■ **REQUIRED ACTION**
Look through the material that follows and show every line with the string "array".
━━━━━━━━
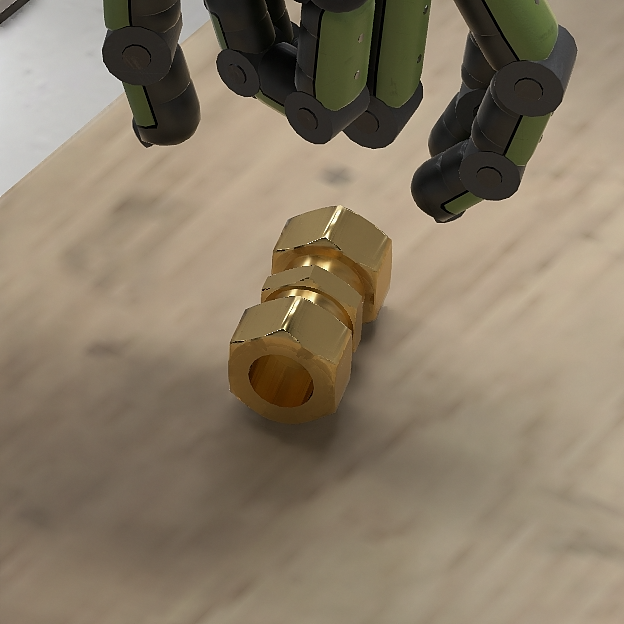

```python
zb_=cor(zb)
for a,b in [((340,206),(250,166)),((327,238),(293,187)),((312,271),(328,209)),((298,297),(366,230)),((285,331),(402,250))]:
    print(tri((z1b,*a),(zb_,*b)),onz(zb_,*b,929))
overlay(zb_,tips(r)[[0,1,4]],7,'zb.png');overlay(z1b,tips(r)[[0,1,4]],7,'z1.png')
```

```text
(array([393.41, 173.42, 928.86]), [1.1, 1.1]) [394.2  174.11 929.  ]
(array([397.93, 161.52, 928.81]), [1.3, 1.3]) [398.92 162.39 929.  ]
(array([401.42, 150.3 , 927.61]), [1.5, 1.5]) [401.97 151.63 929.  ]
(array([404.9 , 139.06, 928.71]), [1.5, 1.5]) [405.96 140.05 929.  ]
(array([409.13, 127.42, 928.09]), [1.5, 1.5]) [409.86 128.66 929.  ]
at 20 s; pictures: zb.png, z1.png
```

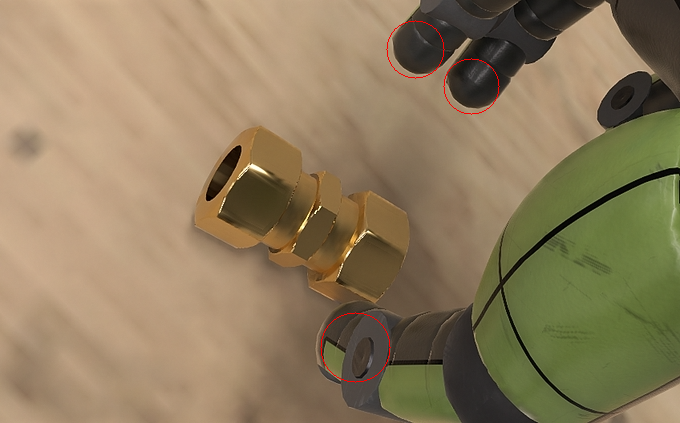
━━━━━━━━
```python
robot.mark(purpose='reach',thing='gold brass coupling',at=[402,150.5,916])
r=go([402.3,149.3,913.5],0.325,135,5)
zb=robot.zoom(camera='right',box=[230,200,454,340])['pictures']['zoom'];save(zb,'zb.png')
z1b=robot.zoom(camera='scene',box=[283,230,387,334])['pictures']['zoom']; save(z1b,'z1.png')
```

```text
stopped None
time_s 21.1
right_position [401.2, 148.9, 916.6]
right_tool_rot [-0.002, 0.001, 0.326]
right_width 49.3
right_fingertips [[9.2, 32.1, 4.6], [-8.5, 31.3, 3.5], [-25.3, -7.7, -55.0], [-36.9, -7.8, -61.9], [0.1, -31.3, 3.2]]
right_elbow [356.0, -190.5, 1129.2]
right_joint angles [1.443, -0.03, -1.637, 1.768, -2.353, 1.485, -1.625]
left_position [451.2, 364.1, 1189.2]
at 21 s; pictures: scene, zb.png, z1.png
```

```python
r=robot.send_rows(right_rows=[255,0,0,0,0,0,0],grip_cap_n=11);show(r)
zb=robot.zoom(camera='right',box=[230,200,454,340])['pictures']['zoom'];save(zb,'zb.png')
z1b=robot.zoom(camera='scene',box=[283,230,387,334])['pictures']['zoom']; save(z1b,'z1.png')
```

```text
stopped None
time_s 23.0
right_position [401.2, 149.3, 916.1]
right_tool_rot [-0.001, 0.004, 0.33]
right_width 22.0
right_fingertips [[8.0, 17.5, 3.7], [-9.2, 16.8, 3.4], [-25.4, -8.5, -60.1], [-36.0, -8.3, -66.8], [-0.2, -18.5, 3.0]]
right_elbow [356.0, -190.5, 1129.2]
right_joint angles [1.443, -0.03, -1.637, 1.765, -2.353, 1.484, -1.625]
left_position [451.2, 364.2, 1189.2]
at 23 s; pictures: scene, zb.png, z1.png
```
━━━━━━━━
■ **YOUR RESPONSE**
(array([393.41, 173.42, 928.86]), [1.1, 1.1]) [394.2  174.11 929.  ]
(array([397.93, 161.52, 928.81]), [1.3, 1.3]) [398.92 162.39 929.  ]
(array([401.42, 150.3 , 927.61]), [1.5, 1.5]) [401.97 151.63 929.  ]
(array([404.9 , 139.06, 928.71]), [1.5, 1.5]) [405.96 140.05 929.  ]
(array([409.13, 127.42, 928.09]), [1.5, 1.5]) [409.86 128.66 929.  ]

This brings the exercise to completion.